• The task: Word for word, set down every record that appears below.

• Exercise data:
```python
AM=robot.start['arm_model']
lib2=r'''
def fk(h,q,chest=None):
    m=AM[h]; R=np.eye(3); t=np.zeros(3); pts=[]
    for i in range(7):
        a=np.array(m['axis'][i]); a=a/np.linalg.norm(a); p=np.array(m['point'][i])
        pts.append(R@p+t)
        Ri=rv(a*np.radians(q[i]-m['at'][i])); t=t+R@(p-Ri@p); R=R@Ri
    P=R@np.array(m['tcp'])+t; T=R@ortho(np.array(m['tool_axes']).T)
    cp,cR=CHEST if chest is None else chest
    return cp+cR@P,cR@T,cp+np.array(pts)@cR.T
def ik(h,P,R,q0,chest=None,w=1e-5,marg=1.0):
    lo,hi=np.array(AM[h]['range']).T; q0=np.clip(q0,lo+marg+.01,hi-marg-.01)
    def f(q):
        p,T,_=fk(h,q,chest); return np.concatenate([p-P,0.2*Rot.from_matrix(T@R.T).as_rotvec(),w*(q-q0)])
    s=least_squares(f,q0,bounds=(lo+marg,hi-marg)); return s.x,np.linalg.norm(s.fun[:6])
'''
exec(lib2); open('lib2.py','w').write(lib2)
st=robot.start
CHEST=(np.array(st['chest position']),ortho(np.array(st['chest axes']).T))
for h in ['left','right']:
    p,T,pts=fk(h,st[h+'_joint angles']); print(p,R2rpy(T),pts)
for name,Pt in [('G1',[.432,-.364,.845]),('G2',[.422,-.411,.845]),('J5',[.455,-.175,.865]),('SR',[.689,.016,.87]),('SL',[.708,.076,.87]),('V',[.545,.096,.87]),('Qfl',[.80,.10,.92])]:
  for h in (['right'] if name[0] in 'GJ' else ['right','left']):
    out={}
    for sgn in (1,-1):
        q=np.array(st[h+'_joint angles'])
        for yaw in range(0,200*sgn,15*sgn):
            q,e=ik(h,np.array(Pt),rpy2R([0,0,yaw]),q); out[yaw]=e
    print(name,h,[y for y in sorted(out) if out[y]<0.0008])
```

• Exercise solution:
```python
AM=robot.start['arm_model']
lib2=r'''
def fk(h,q,chest=None):
    m=AM[h]; R=np.eye(3); t=np.zeros(3); pts=[]
    for i in range(7):
        a=np.array(m['axis'][i]); a=a/np.linalg.norm(a); p=np.array(m['point'][i])
        pts.append(R@p+t)
        Ri=rv(a*np.radians(q[i]-m['at'][i])); t=t+R@(p-Ri@p); R=R@Ri
    P=R@np.array(m['tcp'])+t; T=R@ortho(np.array(m['tool_axes']).T)
    cp,cR=CHEST if chest is None else chest
    return cp+cR@P,cR@T,cp+np.array(pts)@cR.T
def ik(h,P,R,q0,chest=None,w=1e-5,marg=1.0):
    lo,hi=np.array(AM[h]['range']).T; q0=np.clip(q0,lo+marg+.01,hi-marg-.01)
    def f(q):
        p,T,_=fk(h,q,chest); return np.concatenate([p-P,0.2*Rot.from_matrix(T@R.T).as_rotvec(),w*(q-q0)])
    s=least_squares(f,q0,bounds=(lo+marg,hi-marg)); return s.x,np.linalg.norm(s.fun[:6])
'''
exec(lib2); open('lib2.py','w').write(lib2)
st=robot.start
CHEST=(np.array(st['chest position']),ortho(np.array(st['chest axes']).T))
for h in ['left','right']:
    p,T,pts=fk(h,st[h+'_joint angles']); print(p,R2rpy(T),pts)
for name,Pt in [('G1',[.432,-.364,.845]),('G2',[.422,-.411,.845]),('J5',[.455,-.175,.865]),('SR',[.689,.016,.87]),('SL',[.708,.076,.87]),('V',[.545,.096,.87]),('Qfl',[.80,.10,.92])]:
  for h in (['right'] if name[0] in 'GJ' else ['right','left']):
    out={}
    for sgn in (1,-1):
        q=np.array(st[h+'_joint angles'])
        for yaw in range(0,200*sgn,15*sgn):
            q,e=ik(h,np.array(Pt),rpy2R([0,0,yaw]),q); out[yaw]=e
    print(name,h,[y for y in sorted(out) if out[y]<0.0008])
```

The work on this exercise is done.